Inversietheorie

Uit Wikipedia, de vrije encyclopedie

De inversietheorie is een leer, die stelt dat in gevallen waar zich op het oog een slachtoffer-dader-situatie voordoet, de rollen in werkelijkheid voor de dader zijn omgedraaid. Het is verwant met blaming-the-victim en projectie. Inverteren betekent omkeren. Een dader die op deze manier denkt legt de schuld van een meningsverschil of een ruzie volledig bij de ander. Hierdoor is de dader niet geneigd de oorzaak van het probleem aan te pakken of het eigen gedrag te veranderen en ontstaat een vicieuze cirkel waarbij hij zijn gedrag blijft herhalen met telkens dezelfde consequenties.

Slachtoffers kunnen hun eigen situatie voor zichzelf of voor anderen erger voordoen, dan dat die is.

De dynamiek van de dramadriehoek vangt meestentijds aan door het aaneensluiten van de inversietheorieën van de deelnemende partijen.

Theorieën van daders[bewerken | brontekst bewerken]

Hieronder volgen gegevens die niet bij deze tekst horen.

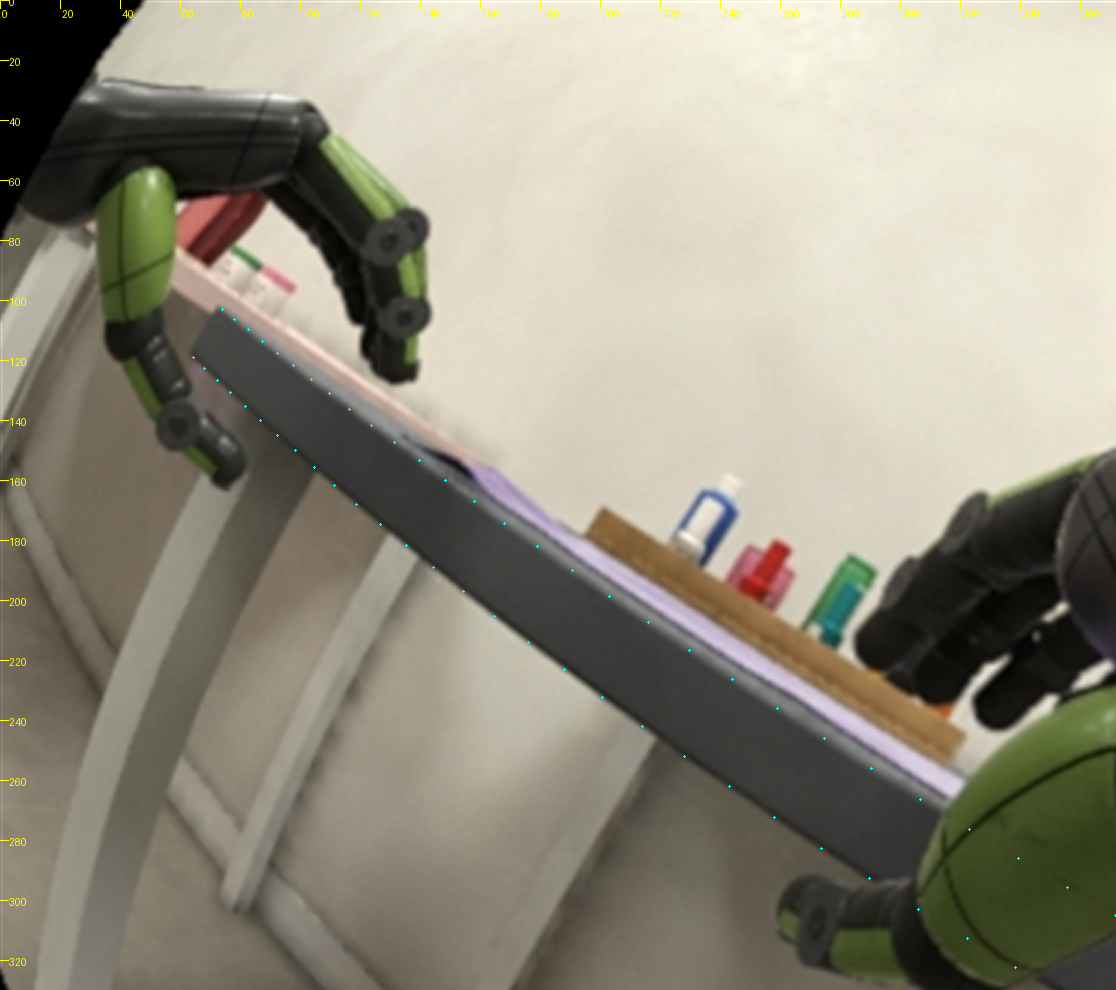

Voorbeelden van dergelijk gedrag:

  • De pedoseksueel die beweert dat de kinderlijke seksualiteit hem uitlokte tot zijn daden. Kinderen kennen een eigen seksualiteit, gevoelens en lichaamssensaties, maar die is niet gericht op het seksueel verleiden van volwassenen. Kinderen vinden het niet meer dan fijn om aandacht te krijgen. Bovendien manipuleren veel daders willekeurig dan wel onwillekeurig de relatie met het kind tot een seksuele relatie, het zogenaamde grooming.
  • Verkrachters beweren dat een vrouw uitdagend gekleed was of zich uitdagend gedroeg, waardoor "zij er zelf om vroeg". In feite beschrijven zij de 'triggers' die bij hen de gewelddadige seksuele gevoelens opwekten.
  • Corrupte politici die door het gerecht worden aangepakt, beschuldigen zelf de rechter van partijdigheid en corruptie. Duitse veroordeelde oorlogsmisdadigers verweten hun rechters een 'overwinnaarsjustitie' te voeren.
  • Er waren Nazi's, die beweerden dat de Joodse gemeenschap op de wereldheerschappij en de onderwerping van het Arische ras uit was. In feite waren zij het zelf, die op de macht uit waren, de Joodse gemeenschap en de zigeuners probeerden uit te roeien en de Slavische volkeren probeerden te onderwerpen. De Japanners beweerden dat ze onder het motto 'Azië voor de Aziaten' het continent wilden bevrijden van koloniale overheersers. In feite gedroegen ze zich tegenover de inheemse bevolking van de bezette gebieden niet anders.
  • Intolerante daders stellen dat als iemand op wil vallen, met name iemand uit een kennelijk achtergestelde groep of uit een groep waarvan de identiteit omstreden is, zichzelf discrimineert. Aangezien discriminatie het onderscheid maken op niet ter zake doende eigenschappen betreft is er sprake van een paradoxale situatie:
    1. de gediscrimineerde accentueert bepaalde groeps- of persoonsgebonden eigenschappen om daarmee het recht op te eisen 'anders' te zijn
    2. de intolerante accepteert dat 'anders' zijn niet.
In feite discrimineert de dader wel, aangezien hij de eigenschap waardoor het slachtoffer 'anders' is centraal stelt en 'daardoor' van belang is. De gediscrimineerde legt juist, voor gelijke rechten, de nadruk op zijn bijzonderheden.
  • Een bekend voorbeeld is de man die vreemd gaat, omdat "zijn vrouw hem niet begrijpt".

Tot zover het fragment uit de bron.